Very recently, the Chinese yuan dropped to the lowest value the currency has reached in one year. Specifically, the currency decreased to 6.23 yuan to the US dollar on March 20. Moreover, since the beginning of 2014, this currency has fallen just over 2.5% in value.

Previously, many viewed the yuan as a safe currency to invest in as the currency increased approximately 9% in value since mid 2010. The Chinese government previously strictly controlled the value of the yuan, and not surprisingly, favorable exchange rates increased net exports. However, today, due to a more flexible government policy, the yuan can move 2% up or down a set rate on a daily basis.

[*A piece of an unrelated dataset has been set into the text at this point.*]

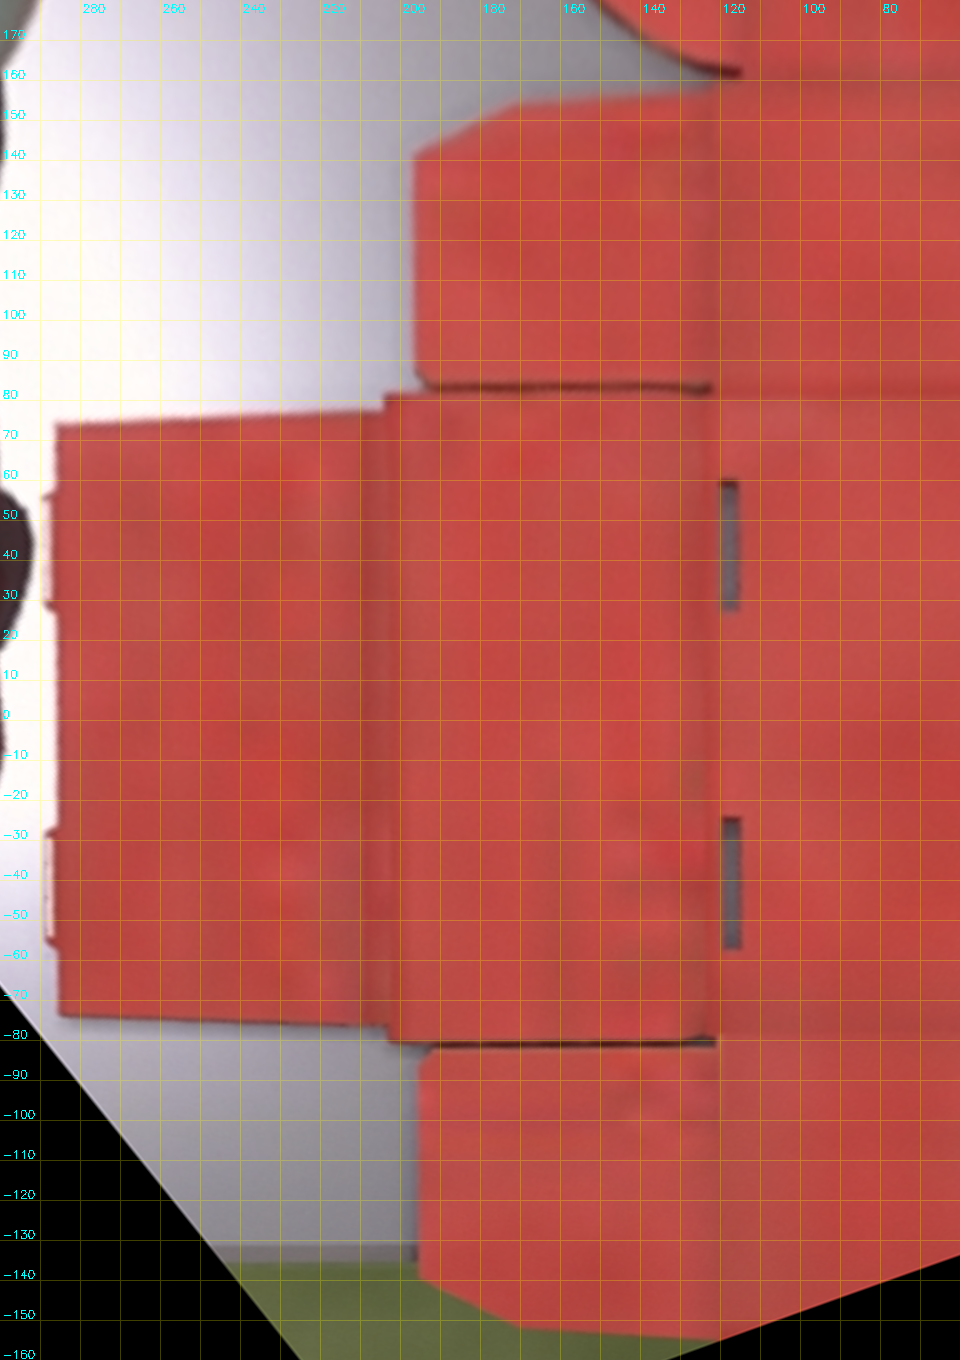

Many individuals believe that this strategy from the Chinese central bank will help to put an end to the influx of “hot money” into the country. This term refers to the process where money from foreign countries with low interest rates invest in China with the goal of making a significant amount of money.

That said, many investors look at the current value of the yuan as more of a reflection of the state of the Chinese economy. After all, the economy slowed down at the beginning of the year and financial defaults are becoming a larger problem in Chinese markets. For instance, very recently the Chaori Solar Energy company in Shanghai stated that it can no longer meet its bond payments. Additionally, the largest steel company in China recently defaulted on a debt to the amount of CNY 3 billion.

In years gone by, the Chinese government would have helped these companies by either providing extensions or bailouts; however, today, the government is not likely to intervene in these types of matters. With this type of policy, the Chinese economy will most likely strengthen in the long term. However, in the short term, the Chinese yuan could depreciate further.